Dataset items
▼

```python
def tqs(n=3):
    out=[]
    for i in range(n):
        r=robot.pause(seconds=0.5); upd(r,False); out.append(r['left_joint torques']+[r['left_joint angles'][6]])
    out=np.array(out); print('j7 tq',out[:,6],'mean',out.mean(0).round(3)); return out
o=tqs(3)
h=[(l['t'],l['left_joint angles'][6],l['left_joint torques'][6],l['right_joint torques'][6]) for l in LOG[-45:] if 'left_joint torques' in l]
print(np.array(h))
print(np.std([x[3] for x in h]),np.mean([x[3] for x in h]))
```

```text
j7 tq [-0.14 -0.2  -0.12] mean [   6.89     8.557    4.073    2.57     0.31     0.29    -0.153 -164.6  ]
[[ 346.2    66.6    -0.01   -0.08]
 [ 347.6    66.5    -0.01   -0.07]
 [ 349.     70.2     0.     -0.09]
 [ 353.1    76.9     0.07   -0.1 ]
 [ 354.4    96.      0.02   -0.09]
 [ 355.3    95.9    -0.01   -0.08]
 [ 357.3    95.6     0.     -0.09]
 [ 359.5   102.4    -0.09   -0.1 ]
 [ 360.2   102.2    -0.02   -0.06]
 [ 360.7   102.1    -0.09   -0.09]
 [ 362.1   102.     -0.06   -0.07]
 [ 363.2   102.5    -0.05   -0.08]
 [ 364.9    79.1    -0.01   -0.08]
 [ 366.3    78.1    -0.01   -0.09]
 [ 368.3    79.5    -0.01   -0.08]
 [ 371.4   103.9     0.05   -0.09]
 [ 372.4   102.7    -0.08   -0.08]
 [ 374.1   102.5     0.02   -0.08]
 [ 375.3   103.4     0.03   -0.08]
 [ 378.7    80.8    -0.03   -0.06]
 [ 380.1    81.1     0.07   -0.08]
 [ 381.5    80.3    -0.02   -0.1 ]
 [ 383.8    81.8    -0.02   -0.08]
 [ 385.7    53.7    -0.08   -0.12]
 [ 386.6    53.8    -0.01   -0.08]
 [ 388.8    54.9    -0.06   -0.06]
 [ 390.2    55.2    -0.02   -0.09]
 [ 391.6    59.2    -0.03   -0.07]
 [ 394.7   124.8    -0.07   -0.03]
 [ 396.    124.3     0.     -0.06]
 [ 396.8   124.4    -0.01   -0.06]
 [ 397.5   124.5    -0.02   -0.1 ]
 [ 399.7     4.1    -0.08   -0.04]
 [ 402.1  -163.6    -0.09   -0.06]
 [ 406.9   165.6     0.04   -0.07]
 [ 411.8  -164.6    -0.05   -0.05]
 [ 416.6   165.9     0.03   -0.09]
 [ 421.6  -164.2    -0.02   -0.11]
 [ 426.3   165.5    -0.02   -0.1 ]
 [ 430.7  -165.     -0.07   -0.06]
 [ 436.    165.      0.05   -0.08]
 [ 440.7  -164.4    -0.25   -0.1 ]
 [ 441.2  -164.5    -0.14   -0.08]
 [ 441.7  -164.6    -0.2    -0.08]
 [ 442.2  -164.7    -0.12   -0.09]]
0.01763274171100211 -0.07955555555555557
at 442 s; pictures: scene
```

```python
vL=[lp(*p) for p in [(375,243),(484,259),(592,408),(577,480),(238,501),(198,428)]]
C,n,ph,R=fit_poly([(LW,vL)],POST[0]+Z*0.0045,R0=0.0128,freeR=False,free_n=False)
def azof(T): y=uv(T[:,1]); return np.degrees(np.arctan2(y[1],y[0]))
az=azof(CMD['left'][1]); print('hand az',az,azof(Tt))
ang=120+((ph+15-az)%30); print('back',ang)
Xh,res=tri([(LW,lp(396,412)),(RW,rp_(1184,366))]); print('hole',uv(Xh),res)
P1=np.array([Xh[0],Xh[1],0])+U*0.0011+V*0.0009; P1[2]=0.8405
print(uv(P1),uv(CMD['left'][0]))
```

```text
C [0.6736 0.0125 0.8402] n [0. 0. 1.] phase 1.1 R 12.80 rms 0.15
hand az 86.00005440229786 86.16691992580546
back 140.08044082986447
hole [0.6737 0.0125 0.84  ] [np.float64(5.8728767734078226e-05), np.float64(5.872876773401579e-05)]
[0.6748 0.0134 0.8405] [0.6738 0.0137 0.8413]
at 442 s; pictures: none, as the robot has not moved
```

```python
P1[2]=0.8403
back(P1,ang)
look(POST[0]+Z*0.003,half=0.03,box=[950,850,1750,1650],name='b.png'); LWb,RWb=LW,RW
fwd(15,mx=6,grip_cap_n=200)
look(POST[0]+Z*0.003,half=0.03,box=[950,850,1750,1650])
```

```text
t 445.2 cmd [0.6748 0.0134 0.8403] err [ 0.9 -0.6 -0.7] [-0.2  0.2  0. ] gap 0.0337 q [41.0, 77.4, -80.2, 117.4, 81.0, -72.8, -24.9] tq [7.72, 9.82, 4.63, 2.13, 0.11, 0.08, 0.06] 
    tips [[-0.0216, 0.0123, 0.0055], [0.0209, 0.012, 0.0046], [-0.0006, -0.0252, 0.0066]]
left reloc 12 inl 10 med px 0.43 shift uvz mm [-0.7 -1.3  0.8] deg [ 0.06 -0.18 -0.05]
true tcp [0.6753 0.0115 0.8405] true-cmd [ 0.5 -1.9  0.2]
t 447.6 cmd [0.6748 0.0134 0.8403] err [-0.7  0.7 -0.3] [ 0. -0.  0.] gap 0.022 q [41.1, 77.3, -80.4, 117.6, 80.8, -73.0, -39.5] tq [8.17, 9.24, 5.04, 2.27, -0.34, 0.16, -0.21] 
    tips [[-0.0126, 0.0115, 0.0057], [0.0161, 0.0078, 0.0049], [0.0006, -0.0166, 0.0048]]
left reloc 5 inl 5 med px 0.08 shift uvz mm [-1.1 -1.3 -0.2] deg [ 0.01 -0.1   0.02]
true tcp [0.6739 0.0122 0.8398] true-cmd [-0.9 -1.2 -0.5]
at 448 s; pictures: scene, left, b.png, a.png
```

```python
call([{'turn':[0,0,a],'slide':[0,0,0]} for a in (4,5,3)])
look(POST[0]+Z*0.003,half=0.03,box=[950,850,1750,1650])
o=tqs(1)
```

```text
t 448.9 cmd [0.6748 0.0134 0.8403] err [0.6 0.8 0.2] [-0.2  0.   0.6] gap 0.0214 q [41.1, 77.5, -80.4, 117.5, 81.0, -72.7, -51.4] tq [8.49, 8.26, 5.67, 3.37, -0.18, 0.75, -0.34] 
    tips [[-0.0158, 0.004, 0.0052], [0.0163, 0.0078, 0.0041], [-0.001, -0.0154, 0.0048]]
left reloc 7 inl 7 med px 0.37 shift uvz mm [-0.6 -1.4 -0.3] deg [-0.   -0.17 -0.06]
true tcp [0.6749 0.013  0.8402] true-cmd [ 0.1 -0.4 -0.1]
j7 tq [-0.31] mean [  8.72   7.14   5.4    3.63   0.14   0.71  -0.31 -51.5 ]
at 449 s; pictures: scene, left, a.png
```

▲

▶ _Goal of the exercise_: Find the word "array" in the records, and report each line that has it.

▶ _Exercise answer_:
    out=np.array(out); print('j7 tq',out[:,6],'mean',out.mean(0).round(3)); return out
print(np.array(h))
P1=np.array([Xh[0],Xh[1],0])+U*0.0011+V*0.0009; P1[2]=0.8405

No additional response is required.